Versioning certainly hasn’t gone as smoothly as I’d prefer.
In my testing, v1.1 is stable on all platforms for small (sub-25k) libraries, but some people’s configurations (especially on Windows and macOS) may prove to be less stable.
I found that when the v1.1 library database got larger than 100-200 MB (tracking 100k+ files), SQLite updates could timeout or fail, especially when running under heavy concurrency (10+ threads), or when stored on a slow (HDD) disk.
I rewrote how PhotoStructure does parallelism and database persistence from v1 to v2, and that meant larger libraries (350k+) were handled gracefully, but there were show-stopping issues on macOS and Windows that meant I couldn’t promote v2.0 to :stable
. I felt that the new workarounds for macOS and Windows were sufficiently different enough to warrant not being :beta, so I “skipped” v2.0:stable and re-characterized the release as a v2.1 alpha build.
The latest :alpha
build, v2.1.0-alpha7, is actually quite stable on Linux and Docker. There are still some bugs (like failures with rebuild
, timezone parsing for more exotic filetypes, and some image hash deduping errors), but those shouldn’t impact daily use.

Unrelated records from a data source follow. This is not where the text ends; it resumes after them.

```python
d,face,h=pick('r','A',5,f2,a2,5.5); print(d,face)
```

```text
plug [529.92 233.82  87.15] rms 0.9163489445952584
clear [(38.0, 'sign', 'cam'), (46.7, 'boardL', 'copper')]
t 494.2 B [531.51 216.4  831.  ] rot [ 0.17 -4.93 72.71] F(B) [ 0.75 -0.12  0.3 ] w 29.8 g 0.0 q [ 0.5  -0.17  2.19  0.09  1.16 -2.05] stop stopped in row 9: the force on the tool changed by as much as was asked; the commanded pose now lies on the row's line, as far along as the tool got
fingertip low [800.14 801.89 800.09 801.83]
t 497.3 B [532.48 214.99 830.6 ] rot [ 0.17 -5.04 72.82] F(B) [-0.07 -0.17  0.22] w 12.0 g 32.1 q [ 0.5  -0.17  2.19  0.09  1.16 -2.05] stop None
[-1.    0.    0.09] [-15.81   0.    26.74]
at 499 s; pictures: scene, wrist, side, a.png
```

In an effort to help stabilize the next build, I’ve made a (quite large) change to how PhotoStructure handles errors: previously, if “bad things” happened, I would emit an error log message, and shut down.
In this next build, the webserver will try it’s best to stay running, and if there is an issue, will redirect the browser to a new “health check” page. I’ve written a couple handfuls of “repair jobs” that are then suggested (when appropriate) to remediate whatever is making PhotoStructure grumpy.